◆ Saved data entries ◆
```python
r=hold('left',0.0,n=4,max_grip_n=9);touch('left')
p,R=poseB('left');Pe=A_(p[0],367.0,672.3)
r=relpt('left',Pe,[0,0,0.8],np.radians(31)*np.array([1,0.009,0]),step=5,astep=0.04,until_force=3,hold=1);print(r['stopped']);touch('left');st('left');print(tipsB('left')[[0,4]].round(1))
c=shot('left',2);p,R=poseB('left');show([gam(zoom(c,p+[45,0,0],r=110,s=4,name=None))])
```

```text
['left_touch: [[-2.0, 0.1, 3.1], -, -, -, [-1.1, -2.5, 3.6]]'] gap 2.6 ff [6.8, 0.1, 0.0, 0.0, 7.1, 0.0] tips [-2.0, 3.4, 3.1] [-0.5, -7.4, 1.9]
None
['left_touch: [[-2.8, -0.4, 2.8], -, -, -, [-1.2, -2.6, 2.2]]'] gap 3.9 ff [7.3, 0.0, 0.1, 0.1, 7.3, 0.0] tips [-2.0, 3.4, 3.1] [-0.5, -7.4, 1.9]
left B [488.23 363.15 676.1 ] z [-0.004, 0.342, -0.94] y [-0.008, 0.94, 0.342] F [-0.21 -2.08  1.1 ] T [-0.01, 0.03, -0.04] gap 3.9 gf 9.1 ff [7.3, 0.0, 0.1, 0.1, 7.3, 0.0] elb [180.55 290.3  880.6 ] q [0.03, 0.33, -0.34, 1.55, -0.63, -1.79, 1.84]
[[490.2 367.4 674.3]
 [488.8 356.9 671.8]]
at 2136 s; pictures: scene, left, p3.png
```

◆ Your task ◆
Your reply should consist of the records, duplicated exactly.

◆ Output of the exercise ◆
```python
r=hold('left',0.0,n=4,max_grip_n=9);touch('left')
p,R=poseB('left');Pe=A_(p[0],367.0,672.3)
r=relpt('left',Pe,[0,0,0.8],np.radians(31)*np.array([1,0.009,0]),step=5,astep=0.04,until_force=3,hold=1);print(r['stopped']);touch('left');st('left');print(tipsB('left')[[0,4]].round(1))
c=shot('left',2);p,R=poseB('left');show([gam(zoom(c,p+[45,0,0],r=110,s=4,name=None))])
```

```text
['left_touch: [[-2.0, 0.1, 3.1], -, -, -, [-1.1, -2.5, 3.6]]'] gap 2.6 ff [6.8, 0.1, 0.0, 0.0, 7.1, 0.0] tips [-2.0, 3.4, 3.1] [-0.5, -7.4, 1.9]
None
['left_touch: [[-2.8, -0.4, 2.8], -, -, -, [-1.2, -2.6, 2.2]]'] gap 3.9 ff [7.3, 0.0, 0.1, 0.1, 7.3, 0.0] tips [-2.0, 3.4, 3.1] [-0.5, -7.4, 1.9]
left B [488.23 363.15 676.1 ] z [-0.004, 0.342, -0.94] y [-0.008, 0.94, 0.342] F [-0.21 -2.08  1.1 ] T [-0.01, 0.03, -0.04] gap 3.9 gf 9.1 ff [7.3, 0.0, 0.1, 0.1, 7.3, 0.0] elb [180.55 290.3  880.6 ] q [0.03, 0.33, -0.34, 1.55, -0.63, -1.79, 1.84]
[[490.2 367.4 674.3]
 [488.8 356.9 671.8]]
at 2136 s; pictures: scene, left, p3.png
```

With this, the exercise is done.